We owe it to our children to deal with the crime of child trafficking on an urgent basis.

The crime of human trafficking involves two vulnerable sections among the poor and marginalised: women and children. In India, children are trafficked across states and, in relatively smaller numbers, to west Asian countries mostly for forced labour, domestic work and sexual exploitation. Often they are forced into begging, drug peddling, pornography and into exploitative sports like camel racing. Extreme poverty, destitution following natural and man-made disasters, and outbreak of armed conflicts are among the main reasons for children being sold or abducted into this modern form of slavery.

Following a public interest litigation (piL) filed by the nongovernmental organisation (NGO) Bachpan Bachao Andolan in the Supreme Court recently, the solicitor general submitted a report on the mechanism to secure the rights of these children.

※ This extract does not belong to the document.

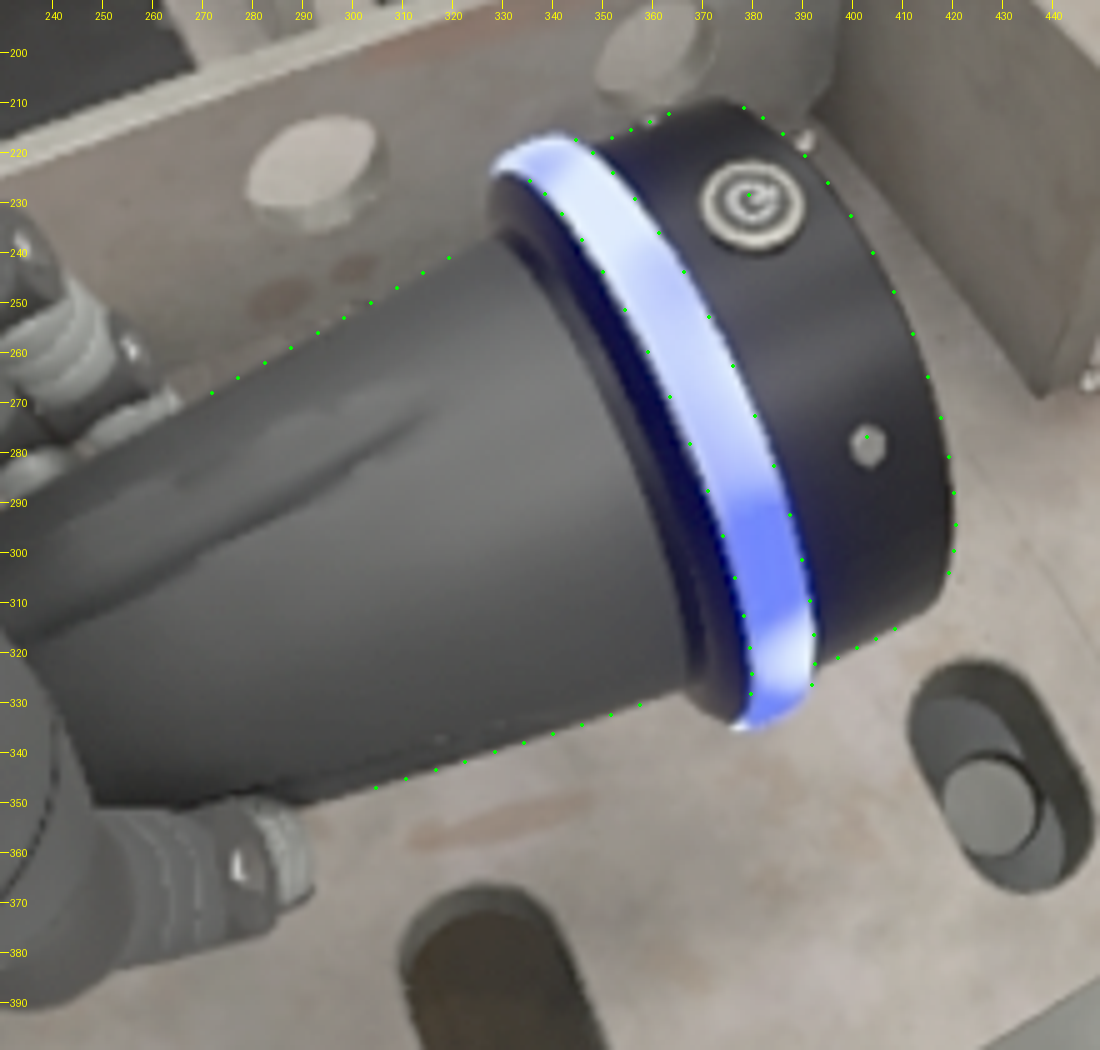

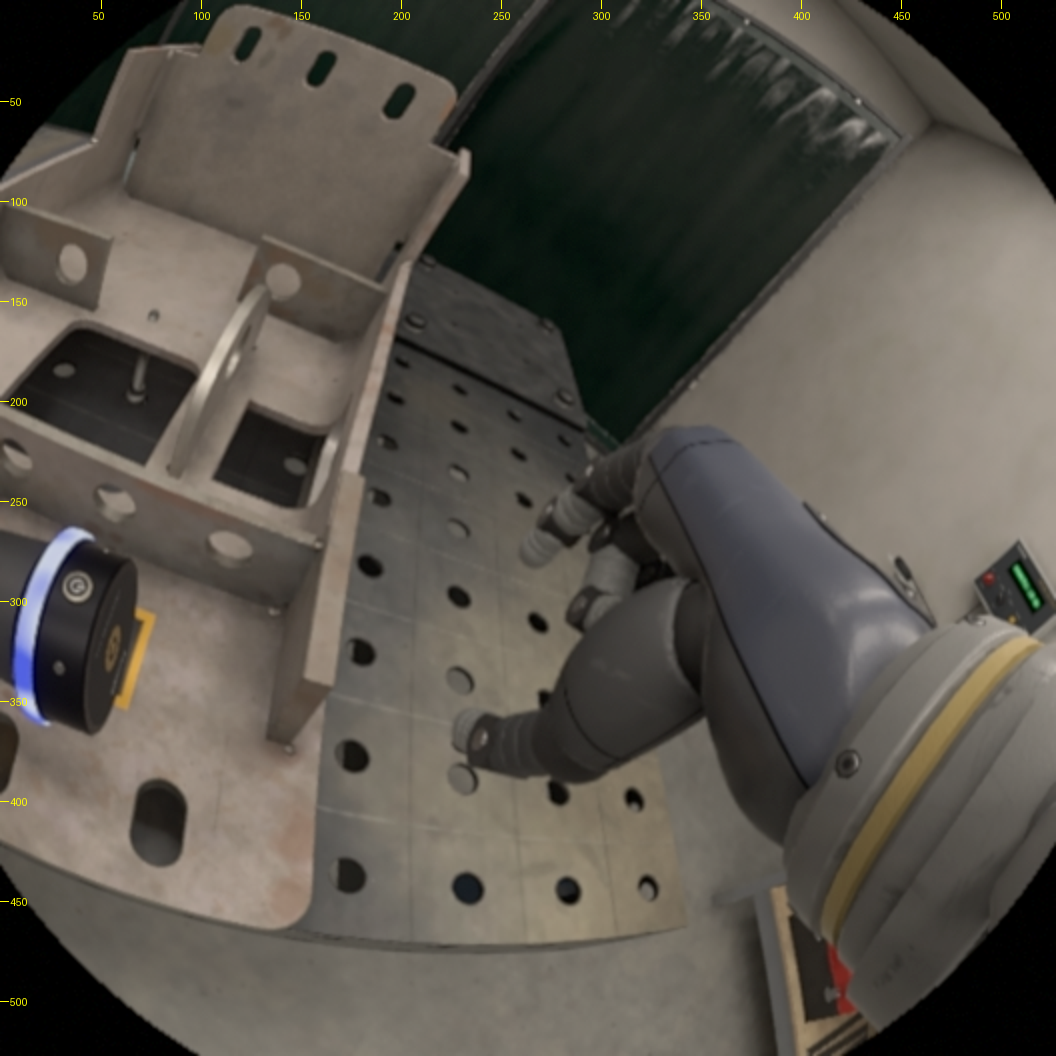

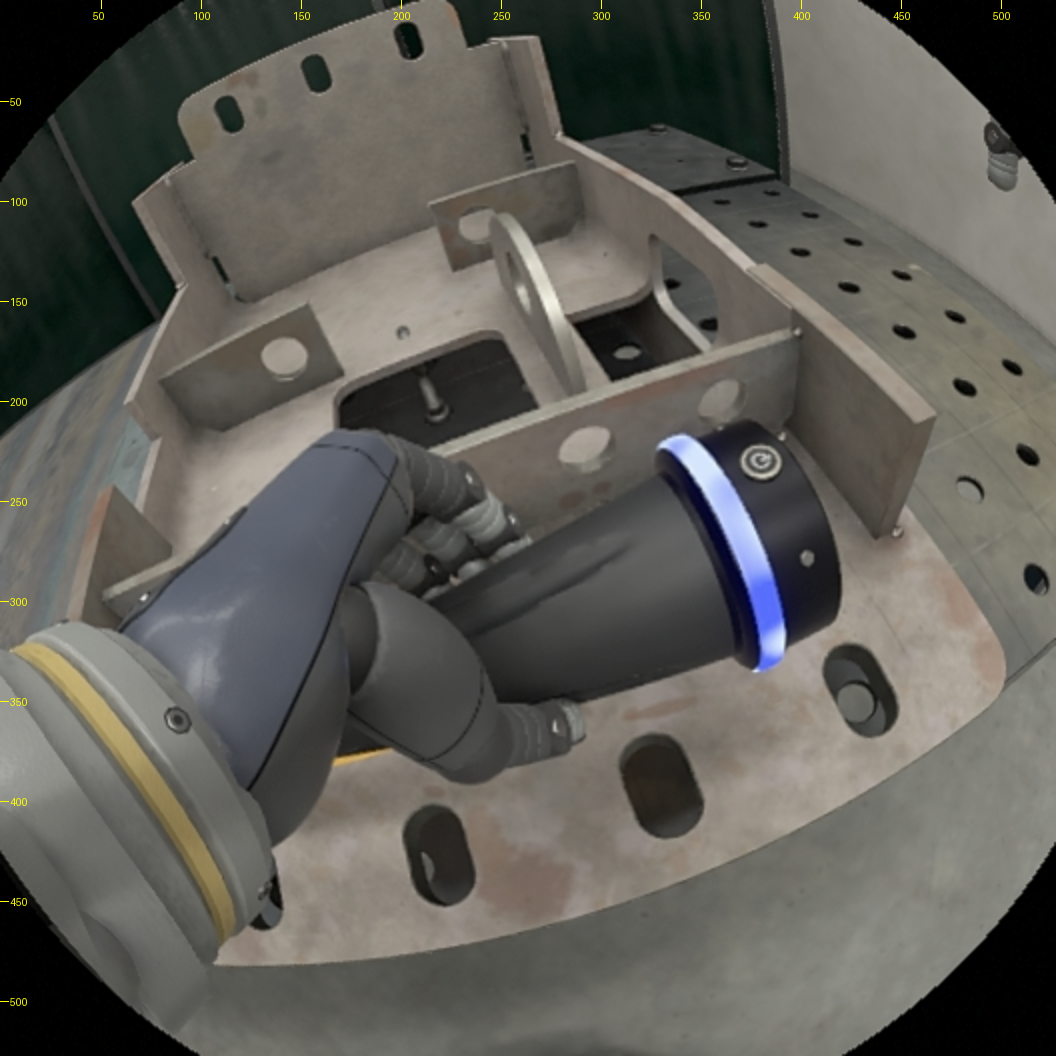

Going by the statements and questions of the apex court in response to the PIL, not much seems to have changed since it delivered two landmark rulings on human trafficking in 1990 and 1997. The judges wanted to know why Section 376 (rape) of the Indian Penal Code was not invoked against the exploiters of the children in prostitution rackets and the victims were instead harassed. They also pointed to the need for more and better equipped shelter institutions and a special investigating agency to deal with the trafficking that occurs on the borders with Nepal, Bangladesh and Myanmar.